A maioria dos filiados
da LIGA é contra essa
filiação a confederação
brasileira

Os presidentes das federações estaduais estão acreditando que o fato de impedir a liga nacional de colocar uma equipe no campeonato brasileiro de federações, eles estarão inibindo os mestres/professores das academias de filiarem os alunos à LIGA nos Estados.

Estão completamente enganados. Foi exatamente por atitudes como estas, de dirigentes que não aceitavam a concorrência nos exames de faixa e no comando do TKD brasileiro que surgiu, no começo da década 1990, uma pequena entidade na cidade de São Paulo com o nome de UBT.

A União Brasileira de TKD foi embrionada na expulsão da academia liberdade da federação paulista, filiada oficial da CBTKD no Estado de São Paulo, na época.

A UBT foi tarjada durante anos de clandestina pelos dirigentes da confederação brasileira e federações estaduais. Nada disso foi suficiente para impedir seu crescimento. Em pouco tempo o Estado de São Paulo já tinha duas entidades fortes.

Não demorou muito para os Estados brasileiros serem conquistados por essa nova entidade. Que logo teve a necessidade de mudar para CBTI.

A Confederação Brasileira de TKD Interestilos, registrada no Ministério do Esporte, foi acabando aos poucos com a idéia de que a confederação brasileira era a única entidade nacional que tinha os poderes do TKD brasileiro.

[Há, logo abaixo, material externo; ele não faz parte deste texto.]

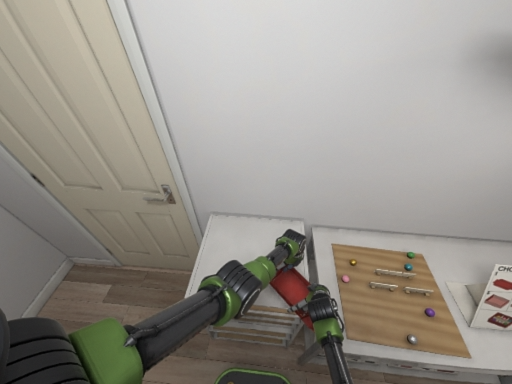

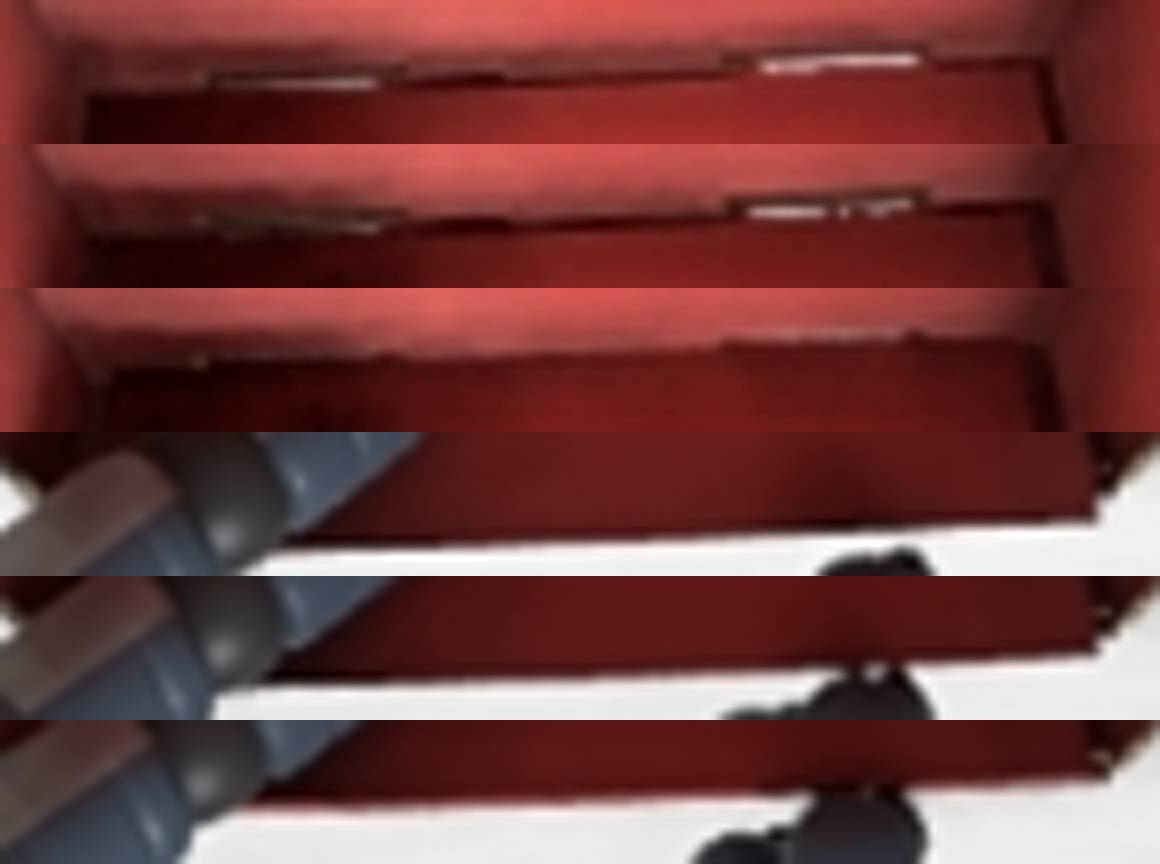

Os irmãos Yeo Jun e Yeo Jin Kim, coreanos natos, novos de idade, não se intimidaram diante dos velhacos grãos mestres e suas tradições milenares.

Com bom acesso ao Kukkiwon, essa dupla levou atletas e mestres/professores brasileiros a conhecer e treinar no grande templo do TKD mundial.

Enquanto os dirigentes da CBTKD e das suas federações estaduais se engalfinhavam uns aos outros pelos cargos nas entidades e de quem tinha o poder tirar mais dinheiro dos exames de faixa dos mestres/professores das academias (como éramos trouxas), a CBTI virou LIGA.

A Liga Nacional de TKD se tornou uma entidade constituída jurídica e reconhecida moralmente pela comunidade do TKD brasileiro.

A maioria dos filiados da liga nacional é contra essa filiação a confederação brasileira. Para vocês entenderem melhor isso, basta acessar o site da CBTKD: irão ver no mapa dos filiados o tamanho da entidade liga nacional diante das federações estaduais.

A LIGA nunca precisou da confederação brasileira e de suas federações estaduais para promoverem grandes competições que são reconhecidas nacionalmente e mundialmente. Nem para registrar filiados ao Kukkiwon. Esse livre arbítrio da LIGA deixou os dirigentes da CBTKD com a cuia na mão. Completamente perdidos.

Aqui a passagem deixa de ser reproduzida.